Russia e Cina, il cui peloso zampino si vede a occhio nudo, nell'affaire Snowden, non fanno niente per nascondere la loro goduria di fronte al crescente malumore degli americani. E se questo dovesse costare una crisi nei rapporti diplomatici, che di fatto sta montando, fra i tre Paesi? Non importa. A nessun costo, dicono i giornalisti a Mosca e a Pechino, Putin e il suo omologo Xi Jinping rinuncerebbero al gusto di veder trionfare la Grande Beffa orchestrata da un giovanotto di 30 anni che ha messo in crisi prima gli apparati di sicurezza americani, e poi addirittura il governo di Washington.
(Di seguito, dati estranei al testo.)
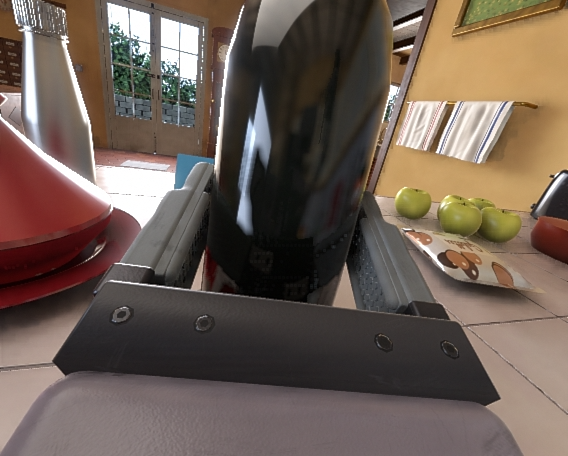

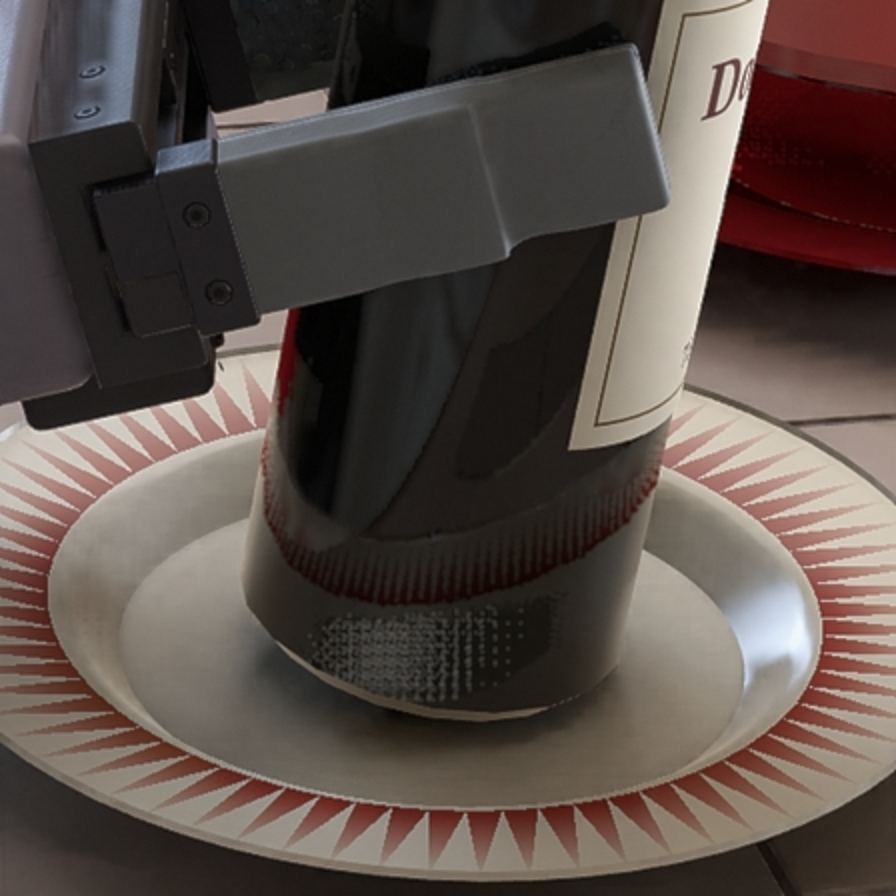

Edward Snowden, la Talpa, l'uomo che gli Usa vorrebbero processare per spionaggio, è ancora uccel di bosco. Nel momento in cui scriviamo potrebbe essere a novemila metri di altezza, da qualche parte sopra le nostre teste, diretto verso il Sudamerica. Ma non è detto. Quel che è sicuro è che ieri mattina, sull'aereo in partenza da Mosca per Cuba, stipato di giornalisti che contavano di torchiarlo per bene durante un viaggio che veniva dato per sicuro, Snowden non c'era. Sicché ai fotografi non è rimasto che immortalare la poltroncina vuota del jet, perché anche la «non notizia», in questa storia, fa notizia. Snowden avrebbe preso il volo del pomeriggio, si è detto, ma forse lo ha fatto con barba e baffi finti, perché nessuno l'ha visto. La destinazione non è cambiata: l'Ecuador, che per bocca del suo ministro degli Esteri sta valutando la richiesta di asilo politico dell'ex analista che ha svelato i segreti di Prism.
Certo è un bellissimo giallo, il più bello dai tempi del caso Wikileaks e del suo profeta Julian Assange, che non a caso, dal suo romitaggio diplomatico (se ne sta all'ambasciata londinese dell'Ecuador da un anno per evitare l'estradizione in Svezia) lo ha preso sotto la sua ala, fornendogli anche copertura legale.
Fosse vivo il mitico Hugo Chavez, presidente «bolivariano» del Venezuela, non si sarebbe lasciato sfuggire l'occasione di dare scacco agli Usa. In sua vece è entrato in campo a gamba tesa l'Ecuador, il cui ministro degli Esteri ha fatto ieri due cose. Prima ha messo pubblicamente in discussione l'accusa di tradimento contro Snowden e ha definito la presunta sorveglianza Usa di paesi stranieri un abuso contro i diritti del mondo intero. Poi ha reso pubblica una lettera di Snowden in cui la talpa dice di essere vittima di una «persecuzione per aver reso pubbliche gravi violazioni della Costituzione americana e di vari trattati internazionali dell'Onu» da parte del governo americano. Per questo, aggiunge, ora vengo denunciato come «un traditore». Poi si paragona a Bradley Manning, la fonte di Wikileaks, e spiega di aver chiesto asilo all'Ecuador (che gli avrebbe già fornito un «passi» da rifugiato) perché ritiene «improbabile» un «processo giusto» negli Usa.
A Washington, l'irritazione cresce di ora in ora. John Kerry, segretario di Stato, non nasconde una sorda rabbia verso Mosca e Pechino. «Se fossero state informate in anticipo della fuga di Snowden gli Stati Uniti sarebbero molto turbati». Il portavoce della Casa Bianca Jay Carney è un po' più esplicito: «La Cina non ha rispettato i patti, ci sarà un impatto sulle relazioni con Pechino».